Pada dasarnya guru memanglah sama dengan manusia lainnya, yang juga butuh dana untuk kelangsungan kehidupannya. Namun dalam perjalanan kehidupan, guru terkadang sering lupa dengan penghasilannya yang pas-pasan masih suka memaksakan diri untuk menggunakan penghasilannya demi untuk berkehidupan yang wah alias lux. Semua itu memang tidak salah, karena tidak ada larangan bagi guru untuk berkehidupan yang lebih, akan tetapi fakta menyebutkan ternyata banyak di kehidupan guru menggunakan jaminan pekerjaannya untuk mendapatkan kehidupan yang lebih dengan sedikit memaksakan diri untuk hidup bersama hutang. Semua itu tidak lain adalah untuk mengikuti kata hati agar memiliki kehidupan yang berlebih.
Andaikan saja guru yang juga manusia itu, memiliki dasar pengelolaan keuangan yang akuntabel, tahu mana pos-pos keuangan yang harus di dahulukan, yang harus disimpan, dan yang harus diberdayakan niscaya permasalahan ekonomi seputar guru tidak akan selalu mendapat sorotan yang negatif. Kita sering melihat banyak orang-orang berlatar pendidikan yang pas-pasan namun sukses dalam roda kehidupan alias keuangannya selalu tercukupi, mereka hanya bermodalkan keberanian dengan sedikit mengesampingkan kehidupan yang wah untuk sementara dan menggunakan segala daya dan waktunya untuk berintrepreuner atau berwiraswasta.
Seperti sering tertuliskan di kolom bisnis yang di asuh oleh Bp.Suyanto, ketua STMIK Amikom di Harian Kedaulatan Rakyat, bahwa seorang manusia akan bisa hidup nyaman apabila memiliki asset yang bergerak atau dalam artian bisa mendatangakan sumber pemasukan sendiri. Dalam hal ini yang sering diperbincangkan adalah Aset Usaha atau Bisnis. Bisnis pada dasarnya memang bukan tercipta untuk semua orang, dan memang hanya segelintir saja yang berhasil menjalaninya. Guru sosok pendidik, yang sering berperan di depan kelas diharapkan juga mampu mengendalikan dan mengontrol keuangannya agar bisa diberdayakan. Tidak salah bila dalam hal ini guru juga mengerti dan tahu tentang kebermanfaatan wiraswasta alias entrepreuner bagi kehidupan.

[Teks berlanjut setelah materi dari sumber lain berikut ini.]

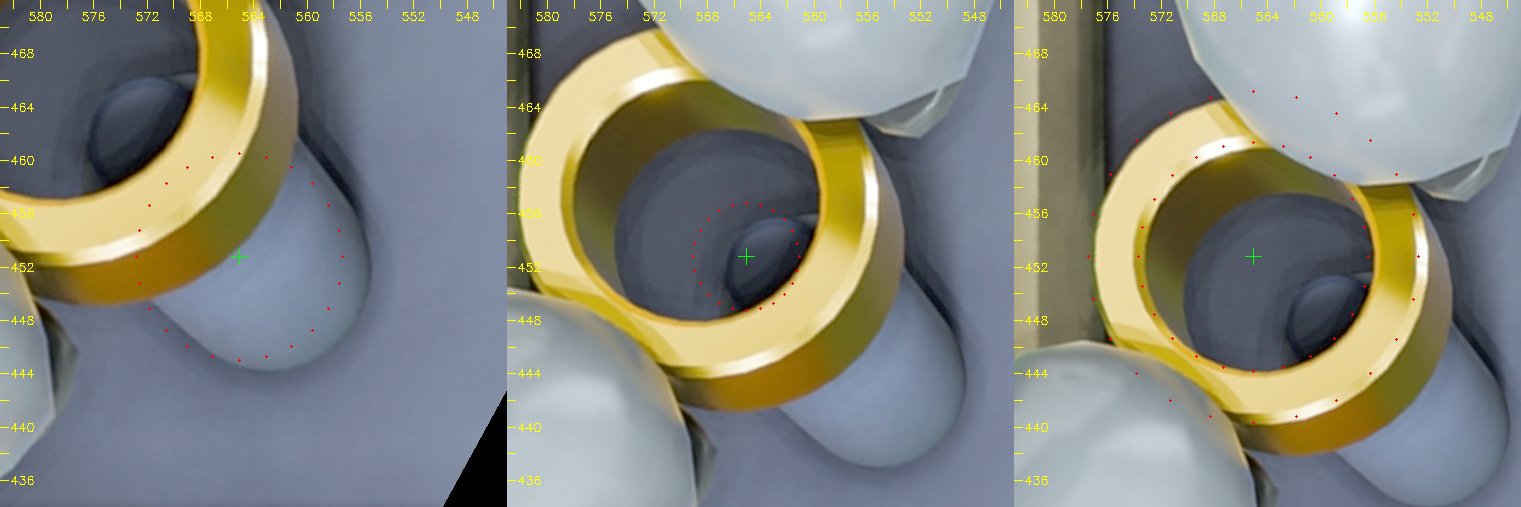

Andaikan saja para guru memiliki 15 % saja dari total pendapatannya untuk di alihkan dalam berwiraswasta atau usaha lainnya niscaya di negri ini akan tumbuh lapangan-lapangan kerja baru, sekaligus diharapakan mengangkat perekonomian guru secara mandiri di luar pemberian program sertifikasi yang melangit. Banyak sebenarnya model-model atau jenis-jenis bisnis yang cocok dijalankan bagi guru. Seperti usaha pribadi yang hanya bermodalkan otak yaitu kepenulisan, dalam hal ini buku, ataupun artikel, ataupun usaha-usaha yang harus bekerja sama dengan orang lain alias dijalankan oleh karyawan. Pertanyaannya adalah maukah dan bisakah guru mengatur waktu untuk menjalankannya ?

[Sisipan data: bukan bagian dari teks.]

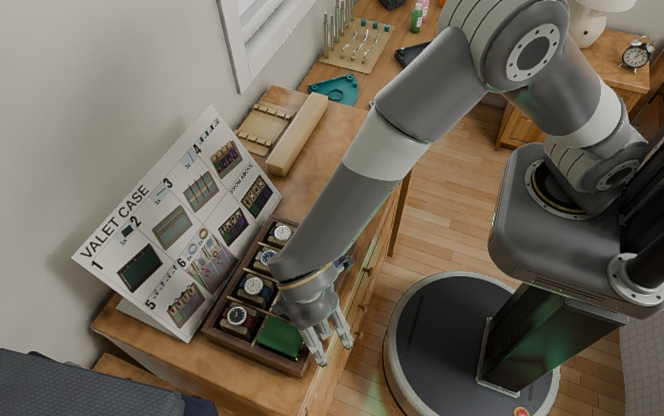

Prinsip jawaban itu hanyalah kembali lagi pada diri pribadi para guru, kita hanya disuruh memilih hidup wah ( lux ) dengan sedikit kebohongan karena sebagian hidup kita yang wah itu berdasarkan hutang, atau kita hidup sederhana tapi memiliki asset yang berjalan yang bisa menjamin kelangsungan hidup kita. Untuk memulai usaha memang tidak segampang membalikkan telapak tangan, perlu banyak pengorbanan di dalamnya, dari mulai Mengatur waktu, menyiapkan modal, memilih jenis usaha, mecari sumber referensi bisnis, dan yang terpenting adalah memulai melaksanakannya.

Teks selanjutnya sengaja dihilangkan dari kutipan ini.